Volunteering - 200 hours at a safe home (probably will get about 50-75 more before applying in the summer), 100 hours of mentoring urban youth, 50 hours at an animal shelter, other various volunteer work around my college with the service team I'm in ( about 150 hours to be conservative).
Clinical Experience - worked part-time as a patient transporter the past year (about 300 hours), 60 hours volunteering at a free clinic, 50 shadowing hours

White male, NC resident
I like what someone said in another thread. "Just because someone should be understanding of your experience, doesn't mean they will be. Whoever views your app is a person with his or her own individual experiences and biases, which may or may not work in your favor." I'm truly sorry for what happened to you. I had a traumatic experience involving abuse when I was 15 and 16 and every time I have spoken about it with anyone (I'm totally comfortable discussing it cuz it doesn't affect me at all anymore) the person I'm talking to has ended up being uncomfortable. So I think that's part of the worry - not so much how you will be affected by discussing it but how the adcoms will feel about discussing it. I would also worry that someone would think I was trying to get a pity vote - obviously that's not what you're doing but I would just worry about that and it kinda goes back to the quote.
 
  • Like
Reactions: 3 users
I am not sure that I agree with the two posts above me. I think, depending on how you present it, that this experience could allow you to connect with patients with similar experiences in a unique way that most doctor's would not be able to do. It seems like you have grown from this, and since your college years it has made you stronger. I would lean towards mentioning it, but focusing less on the abuse itself and more of how you have grown and how it will make you a better physician.

I also think it really depends on how the OP presents this in the personal statement. I personally know 2 people at my med school (Mayo) who discussed similar topics in their applications and got in. To quote the wise adcom LizzyM

This can be done badly or done well. I've seen the essay and it was done very well, IMHO.

I liked that the OP used the term assault without a modifier which put the emphasis on violence and not on sex.
 
I'd go oblique in a situation like this. "I was abused as a child for a good portion of my childhood. The person who did this faced the legal consequence but I was left with the scars. It was not until I reached adulthood that I learned to live with the damage that was done to me and I made peace with my scars."

This avoids sharing any information out your psychiatric diagnoses, and ends with the idea that you have bounced back and recovered from the damage done to you.

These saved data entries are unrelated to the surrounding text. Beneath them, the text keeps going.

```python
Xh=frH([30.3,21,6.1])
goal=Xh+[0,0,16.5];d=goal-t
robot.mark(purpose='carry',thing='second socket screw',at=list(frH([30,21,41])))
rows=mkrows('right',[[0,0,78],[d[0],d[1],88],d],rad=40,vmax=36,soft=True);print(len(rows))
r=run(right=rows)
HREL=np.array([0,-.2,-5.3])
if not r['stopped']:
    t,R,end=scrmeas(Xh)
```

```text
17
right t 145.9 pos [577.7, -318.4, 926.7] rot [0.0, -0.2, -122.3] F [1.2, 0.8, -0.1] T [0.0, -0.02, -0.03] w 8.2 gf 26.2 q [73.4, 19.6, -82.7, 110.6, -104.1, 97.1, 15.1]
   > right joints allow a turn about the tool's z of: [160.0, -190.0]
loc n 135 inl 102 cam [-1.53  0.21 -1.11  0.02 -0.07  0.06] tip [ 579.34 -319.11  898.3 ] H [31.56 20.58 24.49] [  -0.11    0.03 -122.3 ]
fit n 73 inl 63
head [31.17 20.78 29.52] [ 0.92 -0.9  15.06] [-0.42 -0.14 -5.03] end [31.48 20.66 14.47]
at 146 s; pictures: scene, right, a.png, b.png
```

Of course, the only point of bringing up these scars would be to build on that idea of scars to talk about how you have interacted with patients who are scarred, physically or emotionally, and how you have the desire to help those who are suffering from their own scars. What people should walk away with after reading your essay is the idea that you've had experience seeing and/or helping people in need and you are motivated to make medicine your life's work. In other words, your own horrific experience should fade into the background and merely be the springboard that propelled you into the world of caring for others.
 
  • Like
Reactions: 1 users
Obviously this is so different, but I wrote about about my struggle with being diagnosed with a learning disability, how it affected me both academically and psychologically. Then I talked about how I grew from it and how it will make me a more passionate physician. As you can see, I got five interviews.